I just joined beehaw myself (was fumbling around on mastodon for a while but to me it feels too much like a twitter clone). So far I’m really enjoying the genuine interactions on here. Very much has an old reddit vibe that hopefully will survive even with the upcoming mass migration!
I completely agree. It feels a lot like reddit did when I joined over a decade ago.
I just got onto Lemmy and managed to join a server but am way out of my depth on using it… Is there a helpful summary somewhere?
This link posted there seems concerning. Any individual instance can issue a federal ban? https://lemmy.pineapplemachine.com/post/5781
I believe it’s ban logs that are federated, not the bans themselves, but I don’t have any proof. Could someone running a personal instance test this by banning a remote user and see if they can still interact with other remote instances?
Note that if a user is banned by their home instance, it’s expected that they can’t interact with any remote instance either, as all of their posts will pass through their home instance first.

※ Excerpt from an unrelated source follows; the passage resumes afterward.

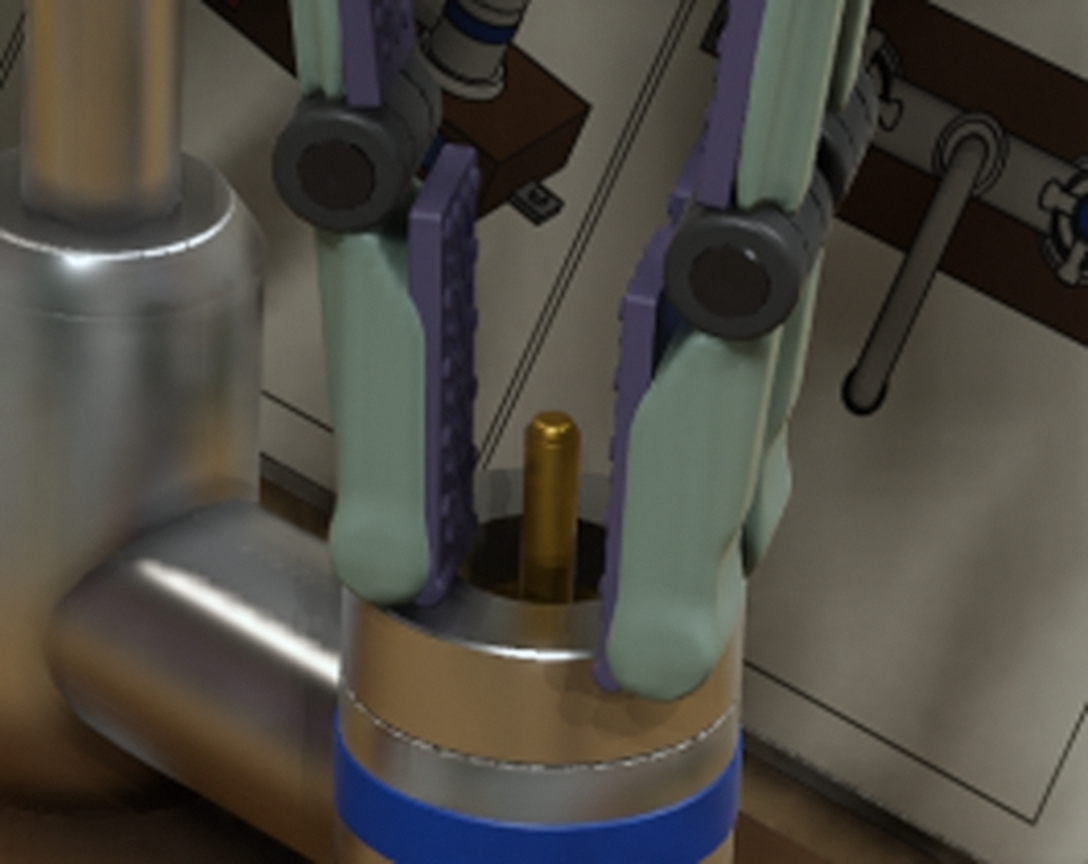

If Beehaw bans from the site someone that is on a remote instance, that account can no longer interact with any Beehaw communities. If Beehaw bans from the community someone that is on a remote instance, that account can no longer interact in that community.
That makes sense, but I think what Smoke assumes from the federated mod logs is that if Beehaw bans me (a remote user) from beehaw.org and the ban message federates over to my home instance feddit.dk and lemmy.ml, I will be banned from feddit.dk and lemmy.ml as well. While it’s unlikely that bans can federate between instances, I don’t have any proof of this.